Mais la Commission est restée fidèle à elle-même et à la complexité administrative qui est sa marque de fabrique. Ainsi, les niveaux de « taxe compensatoire » supplémentaires seront différents, très différents, selon les constructeurs chinois. Ils sont aujourd’hui tous taxés à hauteur de 10% et les droits de douane supplémentaires sont « à la tête du client ». Soit, selon le communiqué de presse, 17,4% en plus pour BYD, 20% pour Geely (Zeekr, Volvo, Lotus, Polestar) et 38,1% pour SAIC (MG, IM Motors). Les autres constructeurs chinois concernés par l’enquête pour dumping et qui ont coopéré auront des droits de douane supplémentaires à hauteur de 21%. Et ceux qui n’ont pas coopéré se verront taxés en plus à hauteur de 38,1%. Enfin pour Tesla, constructeur américain dont une partie des véhicules vendus en Europe sont fabriqués dans son usine chinoise de Shanghai, la Commission annonce que son taux individualisé est toujours en cours de calcul…

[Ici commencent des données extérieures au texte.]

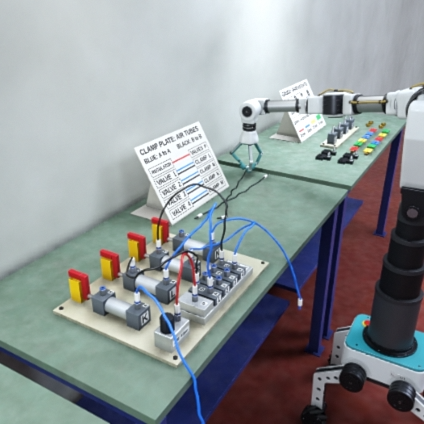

Les nouvelles taxes devraient être appliquées avant le 4 juillet, soit 9 mois après l’ouverture de l’enquête pour dumping. Et il n’est pas sûr qu’elles soient efficaces. Selon une enquête de la banque d’affaires Morgan Stanley à partir d’une hypothèse d’une augmentation de 20% des droits de douane, les constructeurs chinois resteraient très compétitifs et feraient juste moins de profits par voiture vendue. « Les fabricants chinois sont tellement efficaces et en avance que des droits de douane de ce type ne devraient pas avoir d’impact. Ils resteront plus compétitifs que leurs concurrents européens », estime sur CNBC Anthony Sassine, stratège principal en matière d’investissement de KraneShares.

Mesures de rétorsion

Il faut aussi s’attendre à des mesures de rétorsion de Pékin. « Cette enquête antisubventions est purement protectionniste, a déclaré le porte-parole du ministère chinois des Affaires étrangères, Lin Jian. La Chine prendra toutes les mesures nécessaires pour défendre nos droits et intérêts légitimes ». La Chine pourrait augmenter les droits de douane sur les importations de produits européenne dans l’agriculture, l’aviation et bien sûr l’automobile. Pékin a déjà annoncé en janvier une enquête visant les eaux-de-vie de vin importées de l’Union européenne (dont le Cognac), le vin, les produits laitiers, le porc et les voitures de grosses cylindrées.

Voilà pourquoi l’Allemagne a tenté avec l’aide de la Suède et de la Hongrie d’éviter une hausse des taux de douane que souhaitait en revanche la France et l’Espagne. Les constructeurs allemands de voitures de haut de gamme sont directement menacés, mais en fait pas seulement. Il pourrait aussi y avoir un traitement défavorable à l’égard de l’ensemble des constructeurs européens extrêmement dépendants des batteries chinoises pour leurs véhicules électriques. La Chine domine totalement la fabrication des batteries lithium-ion, l’élément le plus important d’un véhicule électrique, et également le raffinage des matières premières indispensables à leur production. Les deux leaders mondiaux de la production de batteries sont les groupes chinois BYD et CATL.